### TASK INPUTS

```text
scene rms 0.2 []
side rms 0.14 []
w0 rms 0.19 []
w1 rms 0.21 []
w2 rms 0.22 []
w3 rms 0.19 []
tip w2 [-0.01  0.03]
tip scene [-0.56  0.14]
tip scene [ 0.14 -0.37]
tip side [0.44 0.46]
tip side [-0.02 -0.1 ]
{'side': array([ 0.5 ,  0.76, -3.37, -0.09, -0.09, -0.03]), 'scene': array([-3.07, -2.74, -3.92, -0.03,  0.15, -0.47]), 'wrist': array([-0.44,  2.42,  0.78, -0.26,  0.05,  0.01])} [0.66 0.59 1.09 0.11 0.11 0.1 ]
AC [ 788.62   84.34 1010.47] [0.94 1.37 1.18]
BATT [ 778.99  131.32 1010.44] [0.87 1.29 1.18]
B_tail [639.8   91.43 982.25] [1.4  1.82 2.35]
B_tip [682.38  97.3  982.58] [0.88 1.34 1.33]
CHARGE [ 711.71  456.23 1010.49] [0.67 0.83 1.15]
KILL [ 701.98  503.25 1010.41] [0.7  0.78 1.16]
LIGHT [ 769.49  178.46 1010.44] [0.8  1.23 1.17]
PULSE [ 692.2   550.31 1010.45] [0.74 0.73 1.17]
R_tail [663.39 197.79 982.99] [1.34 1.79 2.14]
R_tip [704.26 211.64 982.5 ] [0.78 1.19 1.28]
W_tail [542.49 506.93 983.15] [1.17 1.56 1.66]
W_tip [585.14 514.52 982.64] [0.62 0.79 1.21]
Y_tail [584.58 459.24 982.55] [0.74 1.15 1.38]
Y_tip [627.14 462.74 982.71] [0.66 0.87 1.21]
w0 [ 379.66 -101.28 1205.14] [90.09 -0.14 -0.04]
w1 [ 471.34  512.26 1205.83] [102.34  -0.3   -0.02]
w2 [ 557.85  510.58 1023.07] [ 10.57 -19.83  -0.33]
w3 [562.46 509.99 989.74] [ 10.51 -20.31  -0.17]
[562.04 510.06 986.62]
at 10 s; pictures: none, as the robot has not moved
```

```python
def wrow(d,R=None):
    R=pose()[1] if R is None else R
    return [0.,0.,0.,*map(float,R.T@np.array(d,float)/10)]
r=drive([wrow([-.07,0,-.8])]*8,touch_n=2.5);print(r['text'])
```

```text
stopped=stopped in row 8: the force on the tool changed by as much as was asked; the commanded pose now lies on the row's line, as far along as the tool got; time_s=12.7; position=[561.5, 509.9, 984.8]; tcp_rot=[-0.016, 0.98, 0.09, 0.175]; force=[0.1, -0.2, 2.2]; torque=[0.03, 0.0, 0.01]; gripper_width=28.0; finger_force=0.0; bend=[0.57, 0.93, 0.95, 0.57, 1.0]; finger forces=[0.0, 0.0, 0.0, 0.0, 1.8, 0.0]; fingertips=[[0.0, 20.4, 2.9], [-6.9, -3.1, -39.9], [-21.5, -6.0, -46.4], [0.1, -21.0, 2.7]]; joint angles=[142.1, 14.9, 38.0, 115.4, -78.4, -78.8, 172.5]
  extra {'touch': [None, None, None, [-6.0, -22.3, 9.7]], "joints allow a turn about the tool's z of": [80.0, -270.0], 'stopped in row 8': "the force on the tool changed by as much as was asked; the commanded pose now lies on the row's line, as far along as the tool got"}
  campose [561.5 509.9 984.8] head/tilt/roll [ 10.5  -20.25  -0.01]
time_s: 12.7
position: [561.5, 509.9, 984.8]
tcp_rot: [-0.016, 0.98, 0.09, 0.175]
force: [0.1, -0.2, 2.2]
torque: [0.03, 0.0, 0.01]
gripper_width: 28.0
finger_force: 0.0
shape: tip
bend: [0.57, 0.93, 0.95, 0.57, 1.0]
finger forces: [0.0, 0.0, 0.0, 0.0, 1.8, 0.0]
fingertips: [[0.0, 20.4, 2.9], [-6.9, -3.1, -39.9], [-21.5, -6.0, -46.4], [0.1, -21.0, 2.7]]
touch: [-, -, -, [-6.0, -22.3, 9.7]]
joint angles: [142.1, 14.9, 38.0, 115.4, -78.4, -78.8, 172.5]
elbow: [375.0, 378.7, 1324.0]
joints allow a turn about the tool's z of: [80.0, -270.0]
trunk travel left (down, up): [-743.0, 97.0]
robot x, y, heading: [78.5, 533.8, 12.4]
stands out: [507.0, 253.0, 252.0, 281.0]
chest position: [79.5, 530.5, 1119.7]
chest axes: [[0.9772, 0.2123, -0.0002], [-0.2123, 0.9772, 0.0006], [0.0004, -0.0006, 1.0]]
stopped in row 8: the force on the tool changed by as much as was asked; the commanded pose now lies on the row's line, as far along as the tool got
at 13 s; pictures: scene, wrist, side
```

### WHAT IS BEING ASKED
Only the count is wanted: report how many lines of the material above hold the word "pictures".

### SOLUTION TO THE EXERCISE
2